One way you can facilitate that process is to do an exercise (which I actually invented when I was going through my divorce). Take a sheet of paper and at the top put something like: “How I Will Know I Have Healed My Relationship With (your ex)”. Then, place yourself down the road emotionally to that day when your heart is healed from your marriage and your divorce. Imagine that day, how you will feel, what your life will look like, what you will be doing. Then, begin listing the things that you envision, being as specific as possible.

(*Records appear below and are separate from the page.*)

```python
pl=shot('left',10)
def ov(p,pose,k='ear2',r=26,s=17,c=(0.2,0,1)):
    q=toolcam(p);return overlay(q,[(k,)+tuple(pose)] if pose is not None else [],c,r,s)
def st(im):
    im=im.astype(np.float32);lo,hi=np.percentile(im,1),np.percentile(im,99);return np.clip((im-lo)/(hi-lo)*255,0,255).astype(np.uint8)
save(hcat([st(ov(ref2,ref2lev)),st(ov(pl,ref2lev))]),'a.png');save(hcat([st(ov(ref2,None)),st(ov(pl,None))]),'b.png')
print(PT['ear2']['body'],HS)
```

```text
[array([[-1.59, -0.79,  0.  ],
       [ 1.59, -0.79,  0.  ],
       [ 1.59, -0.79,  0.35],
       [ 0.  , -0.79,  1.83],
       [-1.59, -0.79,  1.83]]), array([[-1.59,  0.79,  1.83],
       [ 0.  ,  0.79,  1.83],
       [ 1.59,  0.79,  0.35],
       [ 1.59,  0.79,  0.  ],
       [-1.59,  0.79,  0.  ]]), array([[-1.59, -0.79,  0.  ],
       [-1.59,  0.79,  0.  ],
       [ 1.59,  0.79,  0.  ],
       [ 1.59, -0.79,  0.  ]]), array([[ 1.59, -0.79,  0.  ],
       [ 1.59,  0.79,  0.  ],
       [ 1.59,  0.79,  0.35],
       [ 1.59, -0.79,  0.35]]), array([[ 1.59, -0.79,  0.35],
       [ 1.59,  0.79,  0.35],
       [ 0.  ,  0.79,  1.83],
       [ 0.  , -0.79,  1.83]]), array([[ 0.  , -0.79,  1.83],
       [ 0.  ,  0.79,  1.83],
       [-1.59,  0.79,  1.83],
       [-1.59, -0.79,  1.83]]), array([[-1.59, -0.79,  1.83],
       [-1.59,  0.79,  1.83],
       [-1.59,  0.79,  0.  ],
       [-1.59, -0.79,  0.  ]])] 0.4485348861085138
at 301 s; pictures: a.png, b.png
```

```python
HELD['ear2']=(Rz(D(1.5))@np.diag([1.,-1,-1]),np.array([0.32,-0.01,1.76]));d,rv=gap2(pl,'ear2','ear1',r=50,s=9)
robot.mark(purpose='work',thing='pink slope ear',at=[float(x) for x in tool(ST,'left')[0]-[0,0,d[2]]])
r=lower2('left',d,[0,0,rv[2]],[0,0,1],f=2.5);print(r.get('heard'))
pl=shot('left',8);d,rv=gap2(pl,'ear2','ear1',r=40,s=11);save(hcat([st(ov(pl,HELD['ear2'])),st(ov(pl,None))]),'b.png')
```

My list contained items like the following:

  1. I no longer cry or grieve for him, for what we had that was lost or for what might have been.
  2. I can talk to him without getting angry, raising my voice, or making accusations.
  3. I can talk to him without getting my feelings hurt or crying.
  4. I can run into him with his new girlfriend (or wife) and not feel jealousy, anger, or bitterness. I can actually be glad for him that he’s found someone new that makes him happy.
  5. I genuinely wish him well and hope that he has all good things in life.
  6. I feel grateful for the time that we shared and for the lessons that I learned.
  7. I remember both good times and bad in our relationship; I celebrate the good and I accept the bad as part of the fabric of my life.
  8. I believe again that most men are good and worthy, and that there’s someone new for me down the road.
  9. I believe in the joy of love relationships and the power of commitment and marriage, and I can visualize myself having those things once again.
  10. My heart is open once again, ready to give and to receive love in the healthiest way possible. I am able to be vulnerable, and to still take care of myself.

Keep going with your list until you have listed every detail of that picture of you down the road – happy, healthy, and emotionally complete with this relationship. When you are done, you will have your emotional prescription for recovery – that you are intending each and every one of these things to come to pass, and that you are taking the steps for that to happen.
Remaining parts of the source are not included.